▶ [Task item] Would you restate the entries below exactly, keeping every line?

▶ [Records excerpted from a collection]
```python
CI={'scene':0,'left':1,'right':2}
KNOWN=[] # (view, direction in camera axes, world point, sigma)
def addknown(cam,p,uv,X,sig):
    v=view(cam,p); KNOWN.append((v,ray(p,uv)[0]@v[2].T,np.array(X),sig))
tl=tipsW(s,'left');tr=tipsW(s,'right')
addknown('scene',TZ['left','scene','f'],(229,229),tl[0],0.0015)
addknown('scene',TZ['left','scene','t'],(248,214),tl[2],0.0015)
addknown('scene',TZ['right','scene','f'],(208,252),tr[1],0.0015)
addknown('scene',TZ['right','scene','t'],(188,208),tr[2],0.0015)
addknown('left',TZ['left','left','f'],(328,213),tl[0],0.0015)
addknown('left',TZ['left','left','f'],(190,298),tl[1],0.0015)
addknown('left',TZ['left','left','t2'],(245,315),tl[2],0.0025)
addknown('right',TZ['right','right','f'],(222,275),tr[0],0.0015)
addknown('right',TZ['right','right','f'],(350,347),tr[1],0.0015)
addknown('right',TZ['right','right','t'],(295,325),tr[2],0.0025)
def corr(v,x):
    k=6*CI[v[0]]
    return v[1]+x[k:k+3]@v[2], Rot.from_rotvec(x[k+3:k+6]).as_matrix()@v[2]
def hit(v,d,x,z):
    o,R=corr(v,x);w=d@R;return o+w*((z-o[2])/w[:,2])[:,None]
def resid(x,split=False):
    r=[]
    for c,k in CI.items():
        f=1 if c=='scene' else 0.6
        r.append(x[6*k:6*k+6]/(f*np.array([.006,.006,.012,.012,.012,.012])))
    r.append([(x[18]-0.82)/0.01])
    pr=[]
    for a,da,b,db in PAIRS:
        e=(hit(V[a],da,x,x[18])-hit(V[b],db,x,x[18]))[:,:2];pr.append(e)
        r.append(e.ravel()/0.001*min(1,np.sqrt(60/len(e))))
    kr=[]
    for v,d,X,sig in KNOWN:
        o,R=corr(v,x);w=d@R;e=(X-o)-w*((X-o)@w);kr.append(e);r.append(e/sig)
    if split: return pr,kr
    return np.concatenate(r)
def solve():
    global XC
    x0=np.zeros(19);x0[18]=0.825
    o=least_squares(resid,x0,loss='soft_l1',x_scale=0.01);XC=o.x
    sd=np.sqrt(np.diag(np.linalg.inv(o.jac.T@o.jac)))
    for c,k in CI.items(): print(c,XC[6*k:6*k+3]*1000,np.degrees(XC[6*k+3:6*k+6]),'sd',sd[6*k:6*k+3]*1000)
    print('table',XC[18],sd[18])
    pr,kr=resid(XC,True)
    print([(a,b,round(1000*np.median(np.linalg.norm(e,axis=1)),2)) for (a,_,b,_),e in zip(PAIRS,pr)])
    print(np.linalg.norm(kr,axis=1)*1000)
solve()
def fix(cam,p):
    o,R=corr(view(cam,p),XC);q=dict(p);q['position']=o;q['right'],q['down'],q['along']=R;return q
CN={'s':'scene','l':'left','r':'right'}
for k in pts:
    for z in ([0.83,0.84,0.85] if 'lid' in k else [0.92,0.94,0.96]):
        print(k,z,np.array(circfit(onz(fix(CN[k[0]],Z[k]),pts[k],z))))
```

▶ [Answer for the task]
```python
CI={'scene':0,'left':1,'right':2}
KNOWN=[] # (view, direction in camera axes, world point, sigma)
def addknown(cam,p,uv,X,sig):
    v=view(cam,p); KNOWN.append((v,ray(p,uv)[0]@v[2].T,np.array(X),sig))
tl=tipsW(s,'left');tr=tipsW(s,'right')
addknown('scene',TZ['left','scene','f'],(229,229),tl[0],0.0015)
addknown('scene',TZ['left','scene','t'],(248,214),tl[2],0.0015)
addknown('scene',TZ['right','scene','f'],(208,252),tr[1],0.0015)
addknown('scene',TZ['right','scene','t'],(188,208),tr[2],0.0015)
addknown('left',TZ['left','left','f'],(328,213),tl[0],0.0015)
addknown('left',TZ['left','left','f'],(190,298),tl[1],0.0015)
addknown('left',TZ['left','left','t2'],(245,315),tl[2],0.0025)
addknown('right',TZ['right','right','f'],(222,275),tr[0],0.0015)
addknown('right',TZ['right','right','f'],(350,347),tr[1],0.0015)
addknown('right',TZ['right','right','t'],(295,325),tr[2],0.0025)
def corr(v,x):
    k=6*CI[v[0]]
    return v[1]+x[k:k+3]@v[2], Rot.from_rotvec(x[k+3:k+6]).as_matrix()@v[2]
def hit(v,d,x,z):
    o,R=corr(v,x);w=d@R;return o+w*((z-o[2])/w[:,2])[:,None]
def resid(x,split=False):
    r=[]
    for c,k in CI.items():
        f=1 if c=='scene' else 0.6
        r.append(x[6*k:6*k+6]/(f*np.array([.006,.006,.012,.012,.012,.012])))
    r.append([(x[18]-0.82)/0.01])
    pr=[]
    for a,da,b,db in PAIRS:
        e=(hit(V[a],da,x,x[18])-hit(V[b],db,x,x[18]))[:,:2];pr.append(e)
        r.append(e.ravel()/0.001*min(1,np.sqrt(60/len(e))))
    kr=[]
    for v,d,X,sig in KNOWN:
        o,R=corr(v,x);w=d@R;e=(X-o)-w*((X-o)@w);kr.append(e);r.append(e/sig)
    if split: return pr,kr
    return np.concatenate(r)
def solve():
    global XC
    x0=np.zeros(19);x0[18]=0.825
    o=least_squares(resid,x0,loss='soft_l1',x_scale=0.01);XC=o.x
    sd=np.sqrt(np.diag(np.linalg.inv(o.jac.T@o.jac)))
    for c,k in CI.items(): print(c,XC[6*k:6*k+3]*1000,np.degrees(XC[6*k+3:6*k+6]),'sd',sd[6*k:6*k+3]*1000)
    print('table',XC[18],sd[18])
    pr,kr=resid(XC,True)
    print([(a,b,round(1000*np.median(np.linalg.norm(e,axis=1)),2)) for (a,_,b,_),e in zip(PAIRS,pr)])
    print(np.linalg.norm(kr,axis=1)*1000)
solve()
def fix(cam,p):
    o,R=corr(view(cam,p),XC);q=dict(p);q['position']=o;q['right'],q['down'],q['along']=R;return q
CN={'s':'scene','l':'left','r':'right'}
for k in pts:
    for z in ([0.83,0.84,0.85] if 'lid' in k else [0.92,0.94,0.96]):
        print(k,z,np.array(circfit(onz(fix(CN[k[0]],Z[k]),pts[k],z))))
```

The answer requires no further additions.